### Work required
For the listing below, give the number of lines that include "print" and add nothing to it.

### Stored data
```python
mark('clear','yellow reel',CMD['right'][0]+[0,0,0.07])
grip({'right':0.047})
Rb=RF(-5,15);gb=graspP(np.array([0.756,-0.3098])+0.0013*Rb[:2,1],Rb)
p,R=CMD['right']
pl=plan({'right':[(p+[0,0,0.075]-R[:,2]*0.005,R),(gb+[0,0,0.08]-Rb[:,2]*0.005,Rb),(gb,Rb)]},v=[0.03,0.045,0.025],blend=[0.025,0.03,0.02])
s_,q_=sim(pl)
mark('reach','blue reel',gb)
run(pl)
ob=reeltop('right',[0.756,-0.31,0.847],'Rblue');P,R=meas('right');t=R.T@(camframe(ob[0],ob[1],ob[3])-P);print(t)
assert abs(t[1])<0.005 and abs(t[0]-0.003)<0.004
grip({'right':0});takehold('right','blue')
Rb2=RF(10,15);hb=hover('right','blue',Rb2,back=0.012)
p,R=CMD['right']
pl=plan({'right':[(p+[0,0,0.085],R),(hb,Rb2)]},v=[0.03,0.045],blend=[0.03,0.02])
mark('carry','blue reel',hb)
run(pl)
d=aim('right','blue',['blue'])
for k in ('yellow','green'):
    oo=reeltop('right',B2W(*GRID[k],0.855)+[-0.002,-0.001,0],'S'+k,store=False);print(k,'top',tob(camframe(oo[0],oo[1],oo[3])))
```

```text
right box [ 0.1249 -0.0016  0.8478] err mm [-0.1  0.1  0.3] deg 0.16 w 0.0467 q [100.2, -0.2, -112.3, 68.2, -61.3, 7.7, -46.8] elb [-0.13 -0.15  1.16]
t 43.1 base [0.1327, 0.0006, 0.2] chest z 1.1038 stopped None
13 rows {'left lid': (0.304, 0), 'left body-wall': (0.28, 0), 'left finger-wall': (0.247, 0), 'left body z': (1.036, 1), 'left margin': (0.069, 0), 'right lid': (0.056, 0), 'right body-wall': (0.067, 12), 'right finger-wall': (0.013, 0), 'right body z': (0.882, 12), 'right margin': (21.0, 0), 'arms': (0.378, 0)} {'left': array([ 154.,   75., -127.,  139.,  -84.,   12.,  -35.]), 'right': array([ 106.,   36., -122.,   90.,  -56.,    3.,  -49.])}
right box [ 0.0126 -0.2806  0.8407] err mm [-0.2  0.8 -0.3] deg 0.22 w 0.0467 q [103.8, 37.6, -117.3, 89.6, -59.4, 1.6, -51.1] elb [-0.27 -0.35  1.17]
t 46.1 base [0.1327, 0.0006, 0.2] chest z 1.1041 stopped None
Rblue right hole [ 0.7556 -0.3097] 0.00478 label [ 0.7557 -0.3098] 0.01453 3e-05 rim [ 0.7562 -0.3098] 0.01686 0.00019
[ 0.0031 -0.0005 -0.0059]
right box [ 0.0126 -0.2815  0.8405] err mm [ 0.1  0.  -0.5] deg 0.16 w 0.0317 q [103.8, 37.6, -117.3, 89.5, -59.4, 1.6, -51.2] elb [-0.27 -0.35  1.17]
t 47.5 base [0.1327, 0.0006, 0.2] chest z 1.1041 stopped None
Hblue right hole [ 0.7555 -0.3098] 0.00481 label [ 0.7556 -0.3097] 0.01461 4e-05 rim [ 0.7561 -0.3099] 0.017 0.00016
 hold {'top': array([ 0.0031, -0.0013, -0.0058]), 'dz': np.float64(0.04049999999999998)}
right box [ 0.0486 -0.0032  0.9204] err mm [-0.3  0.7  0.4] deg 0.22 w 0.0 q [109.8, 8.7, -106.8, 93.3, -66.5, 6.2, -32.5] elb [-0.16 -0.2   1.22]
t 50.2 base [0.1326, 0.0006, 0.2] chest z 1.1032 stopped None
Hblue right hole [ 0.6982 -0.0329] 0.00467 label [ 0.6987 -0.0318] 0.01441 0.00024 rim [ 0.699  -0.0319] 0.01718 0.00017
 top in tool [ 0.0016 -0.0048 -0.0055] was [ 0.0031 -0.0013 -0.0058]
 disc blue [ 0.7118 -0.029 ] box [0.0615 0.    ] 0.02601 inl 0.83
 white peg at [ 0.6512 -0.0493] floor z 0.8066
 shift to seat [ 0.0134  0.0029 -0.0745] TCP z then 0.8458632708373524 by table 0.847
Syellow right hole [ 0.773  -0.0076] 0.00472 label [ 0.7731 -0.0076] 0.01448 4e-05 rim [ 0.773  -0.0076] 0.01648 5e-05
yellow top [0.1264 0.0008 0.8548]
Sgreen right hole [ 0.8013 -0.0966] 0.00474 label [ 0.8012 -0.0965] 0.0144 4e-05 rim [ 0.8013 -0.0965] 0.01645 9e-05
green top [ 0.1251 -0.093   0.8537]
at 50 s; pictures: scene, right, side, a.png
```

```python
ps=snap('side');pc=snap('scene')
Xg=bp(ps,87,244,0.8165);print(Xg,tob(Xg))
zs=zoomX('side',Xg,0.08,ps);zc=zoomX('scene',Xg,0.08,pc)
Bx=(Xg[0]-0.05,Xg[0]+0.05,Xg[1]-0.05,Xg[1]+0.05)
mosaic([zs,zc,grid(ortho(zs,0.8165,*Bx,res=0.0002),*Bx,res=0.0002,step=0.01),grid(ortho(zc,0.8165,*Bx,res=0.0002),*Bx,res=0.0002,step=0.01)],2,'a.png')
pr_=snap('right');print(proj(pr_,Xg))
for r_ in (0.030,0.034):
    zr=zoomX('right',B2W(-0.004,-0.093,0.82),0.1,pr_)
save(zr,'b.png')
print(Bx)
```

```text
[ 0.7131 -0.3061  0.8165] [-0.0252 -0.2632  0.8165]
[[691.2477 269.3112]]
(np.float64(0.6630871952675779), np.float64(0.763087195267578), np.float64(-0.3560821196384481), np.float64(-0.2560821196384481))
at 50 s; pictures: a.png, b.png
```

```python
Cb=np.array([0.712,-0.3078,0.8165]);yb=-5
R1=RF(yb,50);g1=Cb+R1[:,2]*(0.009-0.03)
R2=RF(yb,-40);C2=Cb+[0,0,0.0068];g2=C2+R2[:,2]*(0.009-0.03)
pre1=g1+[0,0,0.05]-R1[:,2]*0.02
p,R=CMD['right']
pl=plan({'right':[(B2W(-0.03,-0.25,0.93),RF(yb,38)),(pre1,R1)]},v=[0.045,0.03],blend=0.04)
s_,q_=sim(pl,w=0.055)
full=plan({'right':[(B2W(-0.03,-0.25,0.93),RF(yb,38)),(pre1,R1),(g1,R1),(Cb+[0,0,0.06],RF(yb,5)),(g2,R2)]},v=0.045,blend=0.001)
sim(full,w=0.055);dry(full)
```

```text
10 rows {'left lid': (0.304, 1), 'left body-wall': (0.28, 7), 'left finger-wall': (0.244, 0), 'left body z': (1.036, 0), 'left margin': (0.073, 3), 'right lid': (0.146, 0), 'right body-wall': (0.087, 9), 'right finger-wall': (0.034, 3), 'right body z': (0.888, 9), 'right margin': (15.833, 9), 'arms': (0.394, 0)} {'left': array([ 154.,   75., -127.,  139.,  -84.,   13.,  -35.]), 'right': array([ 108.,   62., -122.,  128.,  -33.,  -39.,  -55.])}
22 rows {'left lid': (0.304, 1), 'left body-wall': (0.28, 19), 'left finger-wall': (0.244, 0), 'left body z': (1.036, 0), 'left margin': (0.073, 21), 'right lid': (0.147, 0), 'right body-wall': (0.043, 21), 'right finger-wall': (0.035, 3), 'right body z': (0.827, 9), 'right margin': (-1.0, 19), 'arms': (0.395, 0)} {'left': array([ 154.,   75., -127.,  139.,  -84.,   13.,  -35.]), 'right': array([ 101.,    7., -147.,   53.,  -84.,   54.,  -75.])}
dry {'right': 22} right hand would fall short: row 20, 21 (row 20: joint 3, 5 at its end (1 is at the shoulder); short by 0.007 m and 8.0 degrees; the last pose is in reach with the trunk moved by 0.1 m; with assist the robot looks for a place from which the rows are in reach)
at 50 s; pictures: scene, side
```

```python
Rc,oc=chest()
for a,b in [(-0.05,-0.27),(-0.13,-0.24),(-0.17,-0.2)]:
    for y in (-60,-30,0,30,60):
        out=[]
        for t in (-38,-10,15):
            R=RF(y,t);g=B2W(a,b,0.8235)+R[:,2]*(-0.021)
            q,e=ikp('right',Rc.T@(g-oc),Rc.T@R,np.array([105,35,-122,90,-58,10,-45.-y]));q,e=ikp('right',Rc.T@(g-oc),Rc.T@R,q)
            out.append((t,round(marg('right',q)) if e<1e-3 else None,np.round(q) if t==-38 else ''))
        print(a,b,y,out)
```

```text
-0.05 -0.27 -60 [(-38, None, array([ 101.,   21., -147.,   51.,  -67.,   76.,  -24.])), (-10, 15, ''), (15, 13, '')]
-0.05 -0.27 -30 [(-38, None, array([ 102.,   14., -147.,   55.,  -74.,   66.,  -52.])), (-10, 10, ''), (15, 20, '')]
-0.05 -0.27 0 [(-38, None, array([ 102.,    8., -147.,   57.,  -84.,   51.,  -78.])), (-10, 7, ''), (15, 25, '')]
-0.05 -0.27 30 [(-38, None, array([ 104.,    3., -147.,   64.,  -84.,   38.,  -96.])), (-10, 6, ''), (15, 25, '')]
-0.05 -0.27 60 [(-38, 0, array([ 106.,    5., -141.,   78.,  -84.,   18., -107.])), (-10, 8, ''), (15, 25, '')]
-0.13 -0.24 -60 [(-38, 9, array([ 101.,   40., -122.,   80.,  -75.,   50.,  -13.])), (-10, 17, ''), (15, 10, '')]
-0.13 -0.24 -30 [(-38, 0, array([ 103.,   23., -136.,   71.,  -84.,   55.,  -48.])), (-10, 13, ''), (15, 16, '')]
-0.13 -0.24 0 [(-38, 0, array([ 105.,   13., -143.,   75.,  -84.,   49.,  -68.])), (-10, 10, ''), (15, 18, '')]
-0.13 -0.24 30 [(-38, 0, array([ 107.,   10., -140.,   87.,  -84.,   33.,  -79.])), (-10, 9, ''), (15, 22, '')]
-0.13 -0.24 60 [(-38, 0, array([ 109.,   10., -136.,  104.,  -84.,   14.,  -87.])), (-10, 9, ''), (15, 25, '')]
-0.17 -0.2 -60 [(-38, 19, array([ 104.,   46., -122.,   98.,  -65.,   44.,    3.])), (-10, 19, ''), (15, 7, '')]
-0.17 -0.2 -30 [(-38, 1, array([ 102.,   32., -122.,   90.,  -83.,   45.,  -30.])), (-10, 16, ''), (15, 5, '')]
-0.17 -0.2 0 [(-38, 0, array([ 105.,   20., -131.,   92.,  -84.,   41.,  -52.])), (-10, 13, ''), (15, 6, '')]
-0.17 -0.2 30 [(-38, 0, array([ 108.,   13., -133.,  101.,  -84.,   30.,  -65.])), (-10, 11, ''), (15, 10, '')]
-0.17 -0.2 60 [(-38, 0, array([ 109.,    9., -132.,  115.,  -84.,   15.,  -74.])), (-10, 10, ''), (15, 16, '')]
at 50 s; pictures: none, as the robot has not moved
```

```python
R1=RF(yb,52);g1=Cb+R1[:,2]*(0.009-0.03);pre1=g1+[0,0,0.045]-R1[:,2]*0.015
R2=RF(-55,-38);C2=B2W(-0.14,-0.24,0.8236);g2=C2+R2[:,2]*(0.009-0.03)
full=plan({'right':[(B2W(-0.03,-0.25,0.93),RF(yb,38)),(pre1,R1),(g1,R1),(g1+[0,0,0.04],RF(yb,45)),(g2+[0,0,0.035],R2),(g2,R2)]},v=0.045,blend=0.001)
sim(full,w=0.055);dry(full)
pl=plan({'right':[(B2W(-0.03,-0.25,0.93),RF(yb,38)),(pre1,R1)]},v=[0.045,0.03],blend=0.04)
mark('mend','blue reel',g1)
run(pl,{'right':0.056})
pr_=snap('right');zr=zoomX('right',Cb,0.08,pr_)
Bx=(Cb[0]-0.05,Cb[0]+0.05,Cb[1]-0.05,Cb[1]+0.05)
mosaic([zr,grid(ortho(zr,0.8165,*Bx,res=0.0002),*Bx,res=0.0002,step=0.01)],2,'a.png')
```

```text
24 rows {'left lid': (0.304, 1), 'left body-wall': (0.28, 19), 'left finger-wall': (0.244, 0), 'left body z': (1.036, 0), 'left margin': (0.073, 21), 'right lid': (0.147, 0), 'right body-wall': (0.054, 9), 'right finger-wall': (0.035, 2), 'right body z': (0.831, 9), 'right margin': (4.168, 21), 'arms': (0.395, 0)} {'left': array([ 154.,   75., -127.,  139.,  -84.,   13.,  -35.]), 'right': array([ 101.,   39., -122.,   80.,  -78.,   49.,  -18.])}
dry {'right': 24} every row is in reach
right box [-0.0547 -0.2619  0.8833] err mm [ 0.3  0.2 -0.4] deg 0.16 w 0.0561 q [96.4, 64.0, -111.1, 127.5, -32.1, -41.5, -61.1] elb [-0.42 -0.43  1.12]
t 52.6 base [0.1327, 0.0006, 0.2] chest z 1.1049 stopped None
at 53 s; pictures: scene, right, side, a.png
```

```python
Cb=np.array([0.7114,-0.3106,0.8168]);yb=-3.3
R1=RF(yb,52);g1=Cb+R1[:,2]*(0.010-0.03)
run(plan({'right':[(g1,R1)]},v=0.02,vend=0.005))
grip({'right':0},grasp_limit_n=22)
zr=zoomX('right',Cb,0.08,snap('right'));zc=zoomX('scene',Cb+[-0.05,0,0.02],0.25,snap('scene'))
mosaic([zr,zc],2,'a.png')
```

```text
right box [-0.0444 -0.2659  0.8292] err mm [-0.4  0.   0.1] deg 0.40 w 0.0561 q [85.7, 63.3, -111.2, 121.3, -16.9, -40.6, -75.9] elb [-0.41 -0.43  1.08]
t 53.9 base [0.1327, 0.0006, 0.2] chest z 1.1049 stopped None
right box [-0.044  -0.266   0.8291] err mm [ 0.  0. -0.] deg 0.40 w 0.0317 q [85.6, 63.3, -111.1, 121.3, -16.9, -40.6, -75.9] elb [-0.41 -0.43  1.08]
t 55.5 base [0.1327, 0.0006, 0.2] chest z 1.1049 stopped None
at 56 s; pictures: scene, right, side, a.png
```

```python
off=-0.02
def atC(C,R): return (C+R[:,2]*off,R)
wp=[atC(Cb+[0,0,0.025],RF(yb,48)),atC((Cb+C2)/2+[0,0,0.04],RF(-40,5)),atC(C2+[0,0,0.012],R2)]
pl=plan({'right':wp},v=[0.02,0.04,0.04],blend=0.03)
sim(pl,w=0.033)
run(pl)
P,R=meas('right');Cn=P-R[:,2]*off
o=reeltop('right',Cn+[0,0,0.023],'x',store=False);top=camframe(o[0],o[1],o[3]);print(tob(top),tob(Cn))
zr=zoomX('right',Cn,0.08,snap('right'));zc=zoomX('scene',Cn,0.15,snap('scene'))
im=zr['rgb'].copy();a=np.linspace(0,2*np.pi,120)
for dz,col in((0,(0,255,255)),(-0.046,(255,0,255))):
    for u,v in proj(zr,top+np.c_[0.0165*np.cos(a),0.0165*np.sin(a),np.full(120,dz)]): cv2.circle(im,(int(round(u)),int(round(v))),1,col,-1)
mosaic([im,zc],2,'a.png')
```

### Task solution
7